Страница 8 из 20
Морды огромных лошадей выросли из тумана совершенно внезапно. Раздался запоздалый крик: «Пади!» — и господин профессор упал — скорее от страха, чем от боли.
Очнулся в карете. Скрипели рессоры, мелькали за окном раскачивающиеся на ветру фонари. Карета мягко покачивалась.
— Вас послала мне сама судьба, господин Каравакк, — голос был мягкий, задушевный — рейнский говор.

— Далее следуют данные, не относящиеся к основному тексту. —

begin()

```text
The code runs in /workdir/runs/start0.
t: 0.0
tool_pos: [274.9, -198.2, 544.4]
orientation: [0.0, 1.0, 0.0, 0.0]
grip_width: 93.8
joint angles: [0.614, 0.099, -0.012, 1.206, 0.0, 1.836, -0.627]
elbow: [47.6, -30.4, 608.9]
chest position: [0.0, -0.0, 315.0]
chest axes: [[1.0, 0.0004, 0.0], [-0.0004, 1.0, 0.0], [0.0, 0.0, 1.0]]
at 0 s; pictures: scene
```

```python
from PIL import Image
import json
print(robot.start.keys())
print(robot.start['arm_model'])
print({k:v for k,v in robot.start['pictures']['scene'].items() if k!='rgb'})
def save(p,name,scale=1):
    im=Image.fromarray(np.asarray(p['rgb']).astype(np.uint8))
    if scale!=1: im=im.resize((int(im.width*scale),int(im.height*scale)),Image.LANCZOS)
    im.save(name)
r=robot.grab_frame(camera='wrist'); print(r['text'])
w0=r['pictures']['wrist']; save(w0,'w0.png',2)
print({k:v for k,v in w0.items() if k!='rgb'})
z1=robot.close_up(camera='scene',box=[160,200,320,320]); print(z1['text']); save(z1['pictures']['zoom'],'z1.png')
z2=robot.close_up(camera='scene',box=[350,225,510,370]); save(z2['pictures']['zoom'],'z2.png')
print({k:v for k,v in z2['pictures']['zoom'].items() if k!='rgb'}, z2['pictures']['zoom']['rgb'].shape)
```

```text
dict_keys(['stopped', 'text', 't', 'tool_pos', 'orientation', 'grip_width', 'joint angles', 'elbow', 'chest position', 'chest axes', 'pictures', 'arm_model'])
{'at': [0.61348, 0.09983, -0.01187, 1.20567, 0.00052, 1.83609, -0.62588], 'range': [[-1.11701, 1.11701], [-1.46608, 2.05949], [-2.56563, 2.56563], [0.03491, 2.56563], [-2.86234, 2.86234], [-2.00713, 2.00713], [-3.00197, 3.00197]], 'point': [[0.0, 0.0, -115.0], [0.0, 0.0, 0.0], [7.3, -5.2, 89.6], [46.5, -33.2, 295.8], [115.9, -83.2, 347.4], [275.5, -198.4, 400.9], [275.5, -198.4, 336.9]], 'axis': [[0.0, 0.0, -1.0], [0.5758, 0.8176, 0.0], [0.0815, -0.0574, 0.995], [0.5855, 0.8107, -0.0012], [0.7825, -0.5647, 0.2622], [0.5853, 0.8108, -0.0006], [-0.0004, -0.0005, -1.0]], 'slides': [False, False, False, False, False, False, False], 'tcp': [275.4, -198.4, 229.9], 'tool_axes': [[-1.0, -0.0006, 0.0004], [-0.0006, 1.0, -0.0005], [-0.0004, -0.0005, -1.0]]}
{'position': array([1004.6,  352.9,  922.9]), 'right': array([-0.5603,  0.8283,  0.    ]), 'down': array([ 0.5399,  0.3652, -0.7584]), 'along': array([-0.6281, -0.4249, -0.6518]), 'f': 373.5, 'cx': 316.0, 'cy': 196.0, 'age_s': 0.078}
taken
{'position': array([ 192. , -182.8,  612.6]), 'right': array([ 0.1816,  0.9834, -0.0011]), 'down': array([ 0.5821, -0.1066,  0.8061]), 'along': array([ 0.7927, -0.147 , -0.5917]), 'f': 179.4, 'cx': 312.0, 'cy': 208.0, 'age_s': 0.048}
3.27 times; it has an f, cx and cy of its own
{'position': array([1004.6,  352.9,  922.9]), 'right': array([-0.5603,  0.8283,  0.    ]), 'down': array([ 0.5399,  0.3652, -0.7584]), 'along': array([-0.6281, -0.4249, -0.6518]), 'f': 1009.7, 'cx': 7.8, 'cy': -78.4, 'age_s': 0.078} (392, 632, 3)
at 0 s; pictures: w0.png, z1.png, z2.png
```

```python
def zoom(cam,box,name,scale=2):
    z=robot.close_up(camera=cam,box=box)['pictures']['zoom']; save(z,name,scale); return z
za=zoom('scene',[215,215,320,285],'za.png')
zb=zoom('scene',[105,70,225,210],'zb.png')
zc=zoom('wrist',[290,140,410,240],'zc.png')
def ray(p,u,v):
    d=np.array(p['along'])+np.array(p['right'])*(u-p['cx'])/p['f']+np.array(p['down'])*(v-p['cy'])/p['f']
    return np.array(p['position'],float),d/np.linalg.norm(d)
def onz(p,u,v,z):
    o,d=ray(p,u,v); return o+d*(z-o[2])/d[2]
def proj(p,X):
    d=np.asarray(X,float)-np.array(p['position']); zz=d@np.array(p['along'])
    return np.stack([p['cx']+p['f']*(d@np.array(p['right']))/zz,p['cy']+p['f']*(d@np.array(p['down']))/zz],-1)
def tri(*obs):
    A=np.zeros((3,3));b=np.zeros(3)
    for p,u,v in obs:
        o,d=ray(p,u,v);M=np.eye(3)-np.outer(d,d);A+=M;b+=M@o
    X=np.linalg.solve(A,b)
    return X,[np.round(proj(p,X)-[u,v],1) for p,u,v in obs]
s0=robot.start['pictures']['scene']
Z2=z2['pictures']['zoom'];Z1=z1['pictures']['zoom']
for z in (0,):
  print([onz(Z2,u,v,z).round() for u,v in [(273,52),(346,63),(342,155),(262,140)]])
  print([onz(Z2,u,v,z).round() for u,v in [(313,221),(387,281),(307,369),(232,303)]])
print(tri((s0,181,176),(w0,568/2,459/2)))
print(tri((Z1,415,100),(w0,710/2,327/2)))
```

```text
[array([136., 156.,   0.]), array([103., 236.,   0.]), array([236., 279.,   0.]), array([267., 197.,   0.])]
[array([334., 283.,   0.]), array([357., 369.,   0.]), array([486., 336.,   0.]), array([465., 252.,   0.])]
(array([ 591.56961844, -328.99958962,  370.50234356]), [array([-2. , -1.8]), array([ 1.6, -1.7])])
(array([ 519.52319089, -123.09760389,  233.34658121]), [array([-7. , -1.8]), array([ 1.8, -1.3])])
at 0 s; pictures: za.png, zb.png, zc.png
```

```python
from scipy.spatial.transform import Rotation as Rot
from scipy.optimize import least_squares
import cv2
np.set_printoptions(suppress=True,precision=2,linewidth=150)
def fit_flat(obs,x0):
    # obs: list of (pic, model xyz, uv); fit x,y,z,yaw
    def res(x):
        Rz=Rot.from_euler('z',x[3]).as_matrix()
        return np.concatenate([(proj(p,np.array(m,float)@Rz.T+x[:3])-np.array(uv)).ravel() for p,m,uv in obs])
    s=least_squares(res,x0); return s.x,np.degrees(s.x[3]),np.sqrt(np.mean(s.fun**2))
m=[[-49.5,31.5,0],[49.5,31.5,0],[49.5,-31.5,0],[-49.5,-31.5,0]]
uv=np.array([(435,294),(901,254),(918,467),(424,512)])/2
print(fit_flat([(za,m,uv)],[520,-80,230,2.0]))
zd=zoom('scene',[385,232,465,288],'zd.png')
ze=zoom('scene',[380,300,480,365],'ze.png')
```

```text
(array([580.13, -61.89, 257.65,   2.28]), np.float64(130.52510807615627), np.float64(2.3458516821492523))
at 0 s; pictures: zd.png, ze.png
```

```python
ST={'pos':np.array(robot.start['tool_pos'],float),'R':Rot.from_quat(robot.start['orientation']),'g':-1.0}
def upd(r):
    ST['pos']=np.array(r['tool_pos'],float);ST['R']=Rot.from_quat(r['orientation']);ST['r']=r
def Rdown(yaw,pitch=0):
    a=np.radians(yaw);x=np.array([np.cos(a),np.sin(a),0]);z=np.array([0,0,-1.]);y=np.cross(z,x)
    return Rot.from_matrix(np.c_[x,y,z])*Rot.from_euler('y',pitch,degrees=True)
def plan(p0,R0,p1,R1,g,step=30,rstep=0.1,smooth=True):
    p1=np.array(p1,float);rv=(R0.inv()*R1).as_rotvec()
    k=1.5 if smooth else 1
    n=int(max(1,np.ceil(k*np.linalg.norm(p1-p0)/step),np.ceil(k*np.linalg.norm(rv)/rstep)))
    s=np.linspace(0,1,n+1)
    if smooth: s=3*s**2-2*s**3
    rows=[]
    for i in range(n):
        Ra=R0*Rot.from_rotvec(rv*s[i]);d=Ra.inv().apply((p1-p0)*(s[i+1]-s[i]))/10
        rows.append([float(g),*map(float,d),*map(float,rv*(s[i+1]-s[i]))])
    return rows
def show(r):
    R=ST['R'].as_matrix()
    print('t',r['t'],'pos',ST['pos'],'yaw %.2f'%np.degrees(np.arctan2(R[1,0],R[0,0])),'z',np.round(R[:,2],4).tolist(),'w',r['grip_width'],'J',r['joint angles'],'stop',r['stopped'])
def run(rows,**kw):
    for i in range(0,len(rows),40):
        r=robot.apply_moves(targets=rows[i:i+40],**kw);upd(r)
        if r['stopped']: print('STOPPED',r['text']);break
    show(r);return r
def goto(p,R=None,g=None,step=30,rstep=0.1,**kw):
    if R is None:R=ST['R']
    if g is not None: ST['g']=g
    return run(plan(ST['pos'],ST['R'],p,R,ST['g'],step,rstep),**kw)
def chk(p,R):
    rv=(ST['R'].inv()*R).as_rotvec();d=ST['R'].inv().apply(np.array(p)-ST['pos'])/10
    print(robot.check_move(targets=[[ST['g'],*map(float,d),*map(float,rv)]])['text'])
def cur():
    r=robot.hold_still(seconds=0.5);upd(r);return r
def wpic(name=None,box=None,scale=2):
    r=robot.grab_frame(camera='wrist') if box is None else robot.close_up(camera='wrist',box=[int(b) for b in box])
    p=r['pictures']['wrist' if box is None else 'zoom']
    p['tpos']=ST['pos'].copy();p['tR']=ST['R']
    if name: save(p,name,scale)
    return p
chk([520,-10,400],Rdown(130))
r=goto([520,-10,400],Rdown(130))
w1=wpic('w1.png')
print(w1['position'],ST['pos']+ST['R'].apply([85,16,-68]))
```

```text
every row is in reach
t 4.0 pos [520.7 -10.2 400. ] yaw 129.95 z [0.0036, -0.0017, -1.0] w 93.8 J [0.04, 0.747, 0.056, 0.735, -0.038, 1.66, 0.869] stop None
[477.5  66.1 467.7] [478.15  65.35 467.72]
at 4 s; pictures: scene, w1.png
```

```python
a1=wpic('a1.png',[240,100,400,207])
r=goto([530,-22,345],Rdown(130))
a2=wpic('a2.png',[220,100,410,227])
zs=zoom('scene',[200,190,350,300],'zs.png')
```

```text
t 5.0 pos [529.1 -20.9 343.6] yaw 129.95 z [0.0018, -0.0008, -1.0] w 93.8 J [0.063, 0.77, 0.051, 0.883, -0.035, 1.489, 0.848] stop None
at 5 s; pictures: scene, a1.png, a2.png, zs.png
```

Господин профессор не сразу разобрался, от кого он исходит. В сумерках кареты напротив сидело двое. Один низенький, толстый, другой долговязый в шляпе с широкими полями.
— Не узнали? — спросил низенький.
Фонарь над окном кареты, должно быть, шатнулся, и свет выхватил лицо толстяка — круглое, румяное, с толстыми красными губами. Теперь Каравакк не мог не узнать тайного советника, первого министра герцога голштинского, злоязычного господина Бассевича. «А второй? Какая честь!» — Профессор поспешил снять шляпу перед герцогом, будущим зятем умирающего императора. Молодой герцог равнодушно смотрел в окошечко.
Бедный Каравакк еще больше удивился, когда тайный советник сообщил ему, что они только что заезжали в его бедный маленький домик.
— Вы хотели бы иметь совсем другой домик, уважаемый профессор? — Луи Каравакк услышал в голосе тайного советника звон золотого металла и насторожил уши.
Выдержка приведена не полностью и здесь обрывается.